In short "you can't".
Long answer:
K-means is defined for euclidean spaces only and it requires a valid points positions, while you only have distances between them, probably not in a strict mathematical sense but rather some kind of "similarity". K-means is not designed to work with similarity matrices.
What you can do?
You can use some other method to embeed your points in euclidean space in such a way, that they closely reasamble your distances, one of such tools is Multidimensional scaling (MDS): http://en.wikipedia.org/wiki/Multidimensional_scaling
Once point 1 is done you can run k-means
Alternatively you can also construct a kernel (valid in a Mercer's sense) by performing some kernel learning techniques to reasamble your data and then run kernel k-means on the resulting Gram matrix.

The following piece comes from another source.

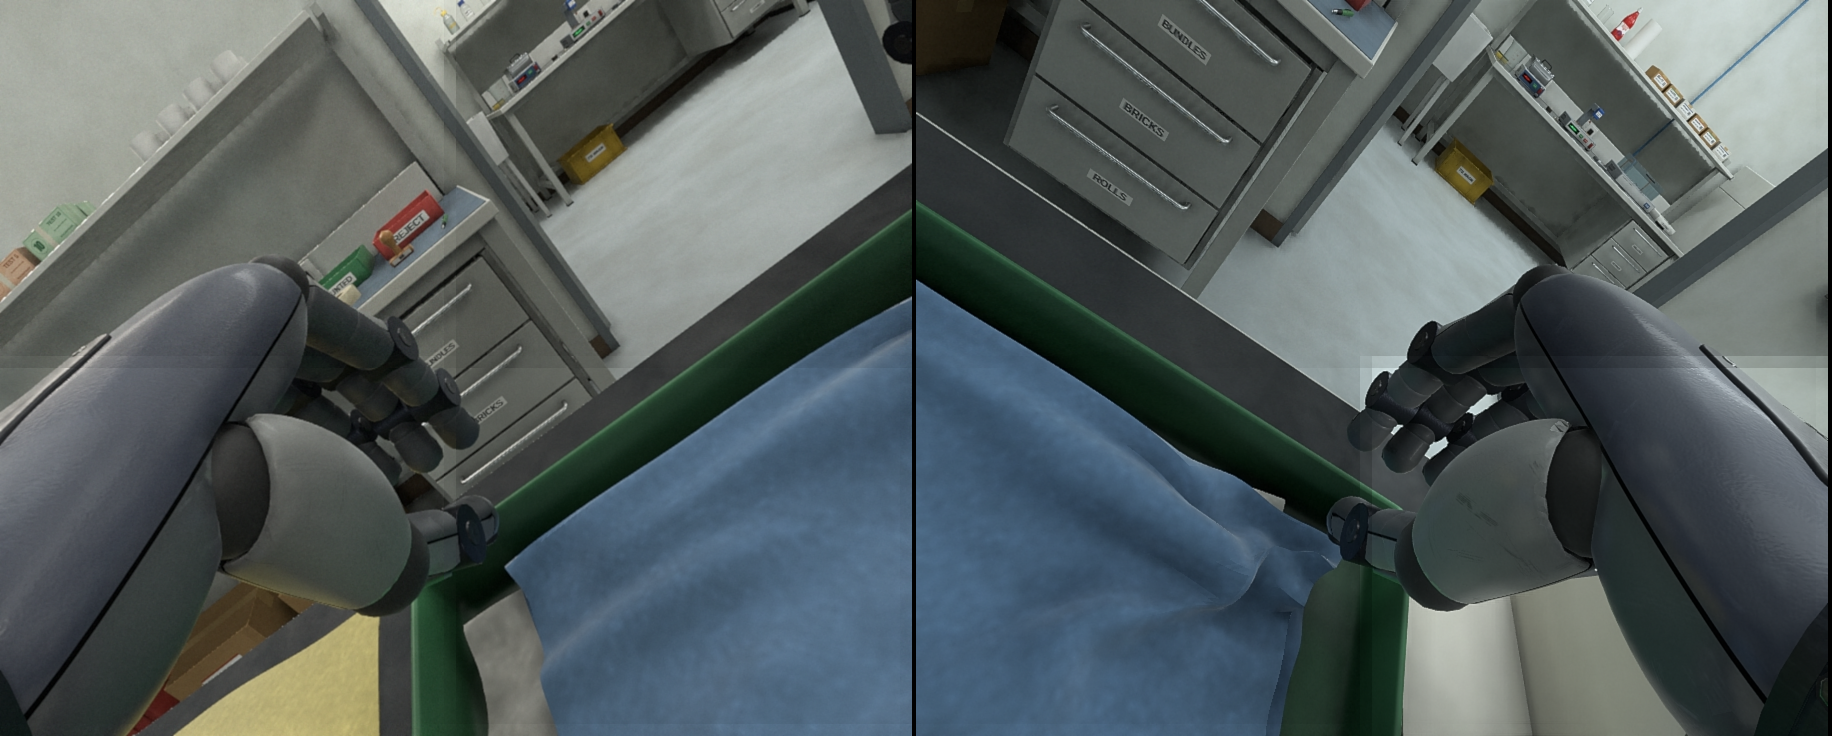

As lejlot said, only distances between points are not enough to run k-means in the classic sense. It's easy to understand if you understand the nature of k-means. On a high level, k-means works as follows:
1) Randomly assign points to cluster.
(Technically, there are more sophisticated ways of initial partitioning,
but that's not essential right now).
2) Compute centroids of the cluster.
(This is where you need the actual coordinates of the points.)
3) Reassign each point to a cluster with the closest centroid.

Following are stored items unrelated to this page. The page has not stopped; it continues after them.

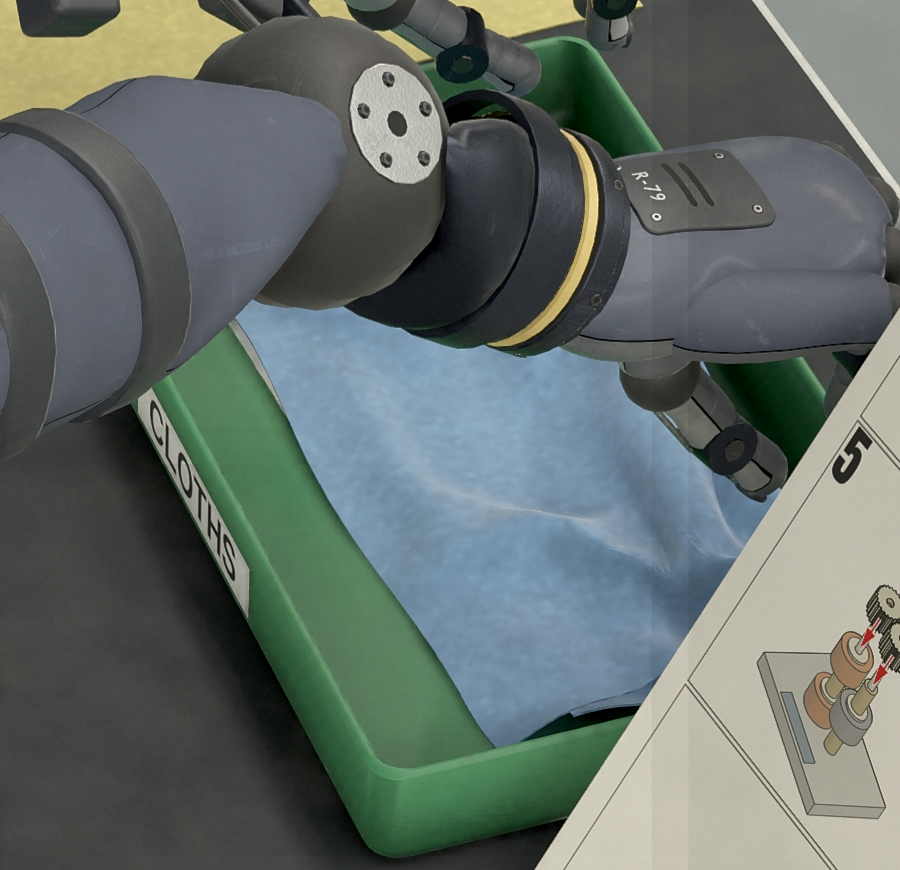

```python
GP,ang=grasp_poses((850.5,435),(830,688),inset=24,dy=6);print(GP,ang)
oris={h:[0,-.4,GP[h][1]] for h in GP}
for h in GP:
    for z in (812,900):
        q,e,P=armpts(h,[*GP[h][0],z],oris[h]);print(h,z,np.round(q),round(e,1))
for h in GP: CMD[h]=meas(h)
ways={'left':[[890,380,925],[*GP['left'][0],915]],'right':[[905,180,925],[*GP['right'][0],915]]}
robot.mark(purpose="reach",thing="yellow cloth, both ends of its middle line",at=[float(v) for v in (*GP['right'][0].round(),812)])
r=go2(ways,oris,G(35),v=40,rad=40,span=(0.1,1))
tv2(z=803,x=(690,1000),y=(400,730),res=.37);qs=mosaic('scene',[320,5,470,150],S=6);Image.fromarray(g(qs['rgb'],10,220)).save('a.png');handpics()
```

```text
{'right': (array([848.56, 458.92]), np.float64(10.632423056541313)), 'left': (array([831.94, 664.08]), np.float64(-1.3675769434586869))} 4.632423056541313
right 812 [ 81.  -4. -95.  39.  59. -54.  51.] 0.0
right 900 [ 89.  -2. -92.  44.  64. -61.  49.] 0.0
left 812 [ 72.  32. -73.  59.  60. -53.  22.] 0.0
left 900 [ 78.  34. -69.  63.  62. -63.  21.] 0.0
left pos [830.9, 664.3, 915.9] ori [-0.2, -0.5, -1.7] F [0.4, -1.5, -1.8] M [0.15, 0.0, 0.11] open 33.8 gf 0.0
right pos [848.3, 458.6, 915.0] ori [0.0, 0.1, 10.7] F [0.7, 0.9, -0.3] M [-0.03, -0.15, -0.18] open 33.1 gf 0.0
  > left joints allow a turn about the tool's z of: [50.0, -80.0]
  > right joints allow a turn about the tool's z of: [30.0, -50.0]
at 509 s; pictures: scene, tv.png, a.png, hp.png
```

4) Repeat steps 2)-3) until stop condition is met.
So, as you can see, in the classic interpretation, k-means will not work, because it is unclear how to compute centroids. However, I have several suggestions of what you could do.
Suggestion 1.
Embed your points in N-dimensional space, where N is the number of points, so that the coordinates of each point are the distances to all the other points.
For example the data you showed:
Sample1,Sample2,45
Sample1,Sample3,69
Sample1,Sample4,12
Sample2,Sample2,46
Sample2,Sample1,78
becomes:
Sample1: (0,45,69,12,...)
Sample2: (78,46,0,0,...)
Then you can legitimately use Euclidean distance. Note, that the actual distances between points will not be preserved, but this could be a simple and reasonable approximation to preserve relative distances between the points. Another disadvantage is that if you have a lot of points, than your memory (and running time) requirements will be order of N^2.
Suggestion 2.
Instead of k-means, try k-medoids. For this one, you do not need the actual coordinates of the points, because instead of centroid, you need to compute medoids. Medoid of a cluster is a points from this cluster, whish has the smallest average distance to all other points in this cluster. You could look for the implementations online. Or it's actually pretty easy to implement. The running time will be proportional to N^2 as well.
Final remark.
Why do you wan to use k-means at all? Seems like you have a weighted directed graph. There are clustering algorithms specially intended for graphs. This is beyond the scope of your question, but maybe this is something that could be worth considering?